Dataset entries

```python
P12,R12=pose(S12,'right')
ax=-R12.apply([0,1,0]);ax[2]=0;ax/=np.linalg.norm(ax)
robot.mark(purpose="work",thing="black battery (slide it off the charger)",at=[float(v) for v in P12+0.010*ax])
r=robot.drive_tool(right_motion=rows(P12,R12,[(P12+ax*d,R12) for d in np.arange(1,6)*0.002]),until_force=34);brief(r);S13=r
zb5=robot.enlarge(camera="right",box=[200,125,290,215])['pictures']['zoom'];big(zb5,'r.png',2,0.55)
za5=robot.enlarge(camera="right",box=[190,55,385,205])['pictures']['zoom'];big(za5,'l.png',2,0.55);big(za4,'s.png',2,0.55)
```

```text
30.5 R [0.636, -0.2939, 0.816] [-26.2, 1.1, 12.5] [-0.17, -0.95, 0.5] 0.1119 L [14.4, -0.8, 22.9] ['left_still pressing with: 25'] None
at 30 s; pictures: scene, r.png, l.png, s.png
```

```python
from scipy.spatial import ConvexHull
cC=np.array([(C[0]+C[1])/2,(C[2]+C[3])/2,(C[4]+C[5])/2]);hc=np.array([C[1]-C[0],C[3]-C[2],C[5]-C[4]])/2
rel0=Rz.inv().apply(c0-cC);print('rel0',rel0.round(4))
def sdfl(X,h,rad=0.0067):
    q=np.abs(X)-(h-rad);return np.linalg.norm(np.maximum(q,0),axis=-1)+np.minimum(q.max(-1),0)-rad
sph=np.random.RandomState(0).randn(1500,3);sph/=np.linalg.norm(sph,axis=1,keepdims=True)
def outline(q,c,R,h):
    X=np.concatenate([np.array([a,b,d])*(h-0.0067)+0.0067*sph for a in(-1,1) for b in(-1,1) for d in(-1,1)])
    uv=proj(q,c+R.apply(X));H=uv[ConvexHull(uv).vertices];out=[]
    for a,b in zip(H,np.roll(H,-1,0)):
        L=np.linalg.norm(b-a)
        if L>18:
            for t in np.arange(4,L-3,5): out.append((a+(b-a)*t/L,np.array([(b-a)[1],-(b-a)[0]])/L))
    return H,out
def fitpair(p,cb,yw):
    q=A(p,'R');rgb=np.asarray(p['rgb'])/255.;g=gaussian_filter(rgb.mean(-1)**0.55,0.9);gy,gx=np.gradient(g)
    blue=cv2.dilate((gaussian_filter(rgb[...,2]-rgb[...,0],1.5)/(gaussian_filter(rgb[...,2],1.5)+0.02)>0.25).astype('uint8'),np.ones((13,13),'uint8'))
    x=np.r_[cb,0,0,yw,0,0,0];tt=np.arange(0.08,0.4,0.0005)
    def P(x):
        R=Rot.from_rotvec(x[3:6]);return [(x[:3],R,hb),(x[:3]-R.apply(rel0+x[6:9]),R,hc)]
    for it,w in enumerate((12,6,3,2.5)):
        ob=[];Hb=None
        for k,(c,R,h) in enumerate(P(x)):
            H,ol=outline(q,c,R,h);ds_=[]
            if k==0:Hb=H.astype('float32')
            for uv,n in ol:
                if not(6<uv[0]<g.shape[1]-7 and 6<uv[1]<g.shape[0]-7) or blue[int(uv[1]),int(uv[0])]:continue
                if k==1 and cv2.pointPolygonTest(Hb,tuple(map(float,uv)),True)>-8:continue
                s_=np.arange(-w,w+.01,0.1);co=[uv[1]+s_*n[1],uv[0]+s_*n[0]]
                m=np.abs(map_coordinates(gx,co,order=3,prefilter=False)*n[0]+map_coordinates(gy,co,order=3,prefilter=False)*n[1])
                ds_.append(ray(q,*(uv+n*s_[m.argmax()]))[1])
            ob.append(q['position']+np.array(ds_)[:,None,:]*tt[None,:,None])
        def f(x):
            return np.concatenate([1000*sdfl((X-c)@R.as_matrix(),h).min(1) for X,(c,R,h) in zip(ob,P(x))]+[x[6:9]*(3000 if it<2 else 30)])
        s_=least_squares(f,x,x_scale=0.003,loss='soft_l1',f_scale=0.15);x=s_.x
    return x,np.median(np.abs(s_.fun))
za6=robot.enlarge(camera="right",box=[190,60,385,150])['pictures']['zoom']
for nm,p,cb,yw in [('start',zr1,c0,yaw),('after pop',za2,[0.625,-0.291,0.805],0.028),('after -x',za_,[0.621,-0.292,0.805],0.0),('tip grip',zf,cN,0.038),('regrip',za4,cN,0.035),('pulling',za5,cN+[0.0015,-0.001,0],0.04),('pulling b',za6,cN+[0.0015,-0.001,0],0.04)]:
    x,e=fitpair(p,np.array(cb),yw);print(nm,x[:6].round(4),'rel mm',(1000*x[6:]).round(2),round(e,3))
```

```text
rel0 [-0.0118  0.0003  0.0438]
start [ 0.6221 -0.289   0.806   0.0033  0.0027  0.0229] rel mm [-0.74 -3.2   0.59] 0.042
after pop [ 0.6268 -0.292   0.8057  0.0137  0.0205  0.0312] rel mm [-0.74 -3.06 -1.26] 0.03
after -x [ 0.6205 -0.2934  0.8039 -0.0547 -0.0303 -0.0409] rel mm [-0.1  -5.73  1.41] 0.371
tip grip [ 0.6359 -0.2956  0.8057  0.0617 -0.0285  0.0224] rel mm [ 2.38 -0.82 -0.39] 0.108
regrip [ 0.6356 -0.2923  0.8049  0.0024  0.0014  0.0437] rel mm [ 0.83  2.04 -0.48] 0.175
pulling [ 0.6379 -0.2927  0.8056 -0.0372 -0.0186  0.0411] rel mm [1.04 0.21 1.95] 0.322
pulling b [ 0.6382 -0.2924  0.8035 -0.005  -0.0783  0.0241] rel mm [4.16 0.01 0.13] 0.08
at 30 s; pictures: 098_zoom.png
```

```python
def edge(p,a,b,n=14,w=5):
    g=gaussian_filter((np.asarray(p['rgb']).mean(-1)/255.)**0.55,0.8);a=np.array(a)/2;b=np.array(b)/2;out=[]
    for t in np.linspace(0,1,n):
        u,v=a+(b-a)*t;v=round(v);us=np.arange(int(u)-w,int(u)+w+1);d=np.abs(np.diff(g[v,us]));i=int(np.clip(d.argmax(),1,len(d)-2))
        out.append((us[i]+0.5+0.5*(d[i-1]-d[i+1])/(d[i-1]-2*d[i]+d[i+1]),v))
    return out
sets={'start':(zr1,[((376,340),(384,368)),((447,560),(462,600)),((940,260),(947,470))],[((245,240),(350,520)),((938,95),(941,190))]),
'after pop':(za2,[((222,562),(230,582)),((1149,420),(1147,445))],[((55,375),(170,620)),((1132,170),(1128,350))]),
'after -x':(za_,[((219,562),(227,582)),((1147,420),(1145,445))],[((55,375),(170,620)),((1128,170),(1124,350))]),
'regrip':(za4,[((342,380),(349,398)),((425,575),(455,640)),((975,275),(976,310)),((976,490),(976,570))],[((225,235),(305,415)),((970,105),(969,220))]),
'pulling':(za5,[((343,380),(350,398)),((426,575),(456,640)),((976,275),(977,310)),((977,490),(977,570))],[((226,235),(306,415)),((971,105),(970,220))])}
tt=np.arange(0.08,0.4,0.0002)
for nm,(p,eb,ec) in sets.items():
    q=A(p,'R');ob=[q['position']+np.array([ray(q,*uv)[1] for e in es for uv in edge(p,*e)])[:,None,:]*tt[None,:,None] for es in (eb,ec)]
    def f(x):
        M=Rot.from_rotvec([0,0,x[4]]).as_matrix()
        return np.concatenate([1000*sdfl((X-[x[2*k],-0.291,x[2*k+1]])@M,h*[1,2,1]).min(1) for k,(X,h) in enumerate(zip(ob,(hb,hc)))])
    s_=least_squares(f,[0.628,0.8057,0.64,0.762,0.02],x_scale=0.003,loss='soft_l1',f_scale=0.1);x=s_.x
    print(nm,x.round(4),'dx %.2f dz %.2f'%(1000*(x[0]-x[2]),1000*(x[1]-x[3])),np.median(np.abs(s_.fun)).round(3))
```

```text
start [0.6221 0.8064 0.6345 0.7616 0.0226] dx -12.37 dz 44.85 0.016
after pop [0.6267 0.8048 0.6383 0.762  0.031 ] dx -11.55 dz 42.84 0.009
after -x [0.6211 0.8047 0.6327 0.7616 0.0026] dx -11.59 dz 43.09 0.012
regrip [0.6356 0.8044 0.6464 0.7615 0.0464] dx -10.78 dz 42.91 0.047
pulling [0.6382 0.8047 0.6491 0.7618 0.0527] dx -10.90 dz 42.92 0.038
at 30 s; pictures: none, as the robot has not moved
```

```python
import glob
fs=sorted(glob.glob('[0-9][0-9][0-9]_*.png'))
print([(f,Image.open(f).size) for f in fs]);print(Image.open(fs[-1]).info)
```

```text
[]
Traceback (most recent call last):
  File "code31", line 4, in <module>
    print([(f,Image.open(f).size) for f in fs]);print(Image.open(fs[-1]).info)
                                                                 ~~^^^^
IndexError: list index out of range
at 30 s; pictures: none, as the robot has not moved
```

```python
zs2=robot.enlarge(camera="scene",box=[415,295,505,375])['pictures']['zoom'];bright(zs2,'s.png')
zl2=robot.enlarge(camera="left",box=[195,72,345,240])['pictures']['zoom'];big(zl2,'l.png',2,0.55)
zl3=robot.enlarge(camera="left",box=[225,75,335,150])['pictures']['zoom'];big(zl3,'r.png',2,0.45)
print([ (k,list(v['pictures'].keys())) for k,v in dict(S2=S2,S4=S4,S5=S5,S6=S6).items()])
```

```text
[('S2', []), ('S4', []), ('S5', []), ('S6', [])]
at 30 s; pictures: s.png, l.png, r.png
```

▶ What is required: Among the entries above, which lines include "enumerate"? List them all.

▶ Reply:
    for it,w in enumerate((12,6,3,2.5)):
        for k,(c,R,h) in enumerate(P(x)):
        return np.concatenate([1000*sdfl((X-[x[2*k],-0.291,x[2*k+1]])@M,h*[1,2,1]).min(1) for k,(X,h) in enumerate(zip(ob,(hb,hc)))])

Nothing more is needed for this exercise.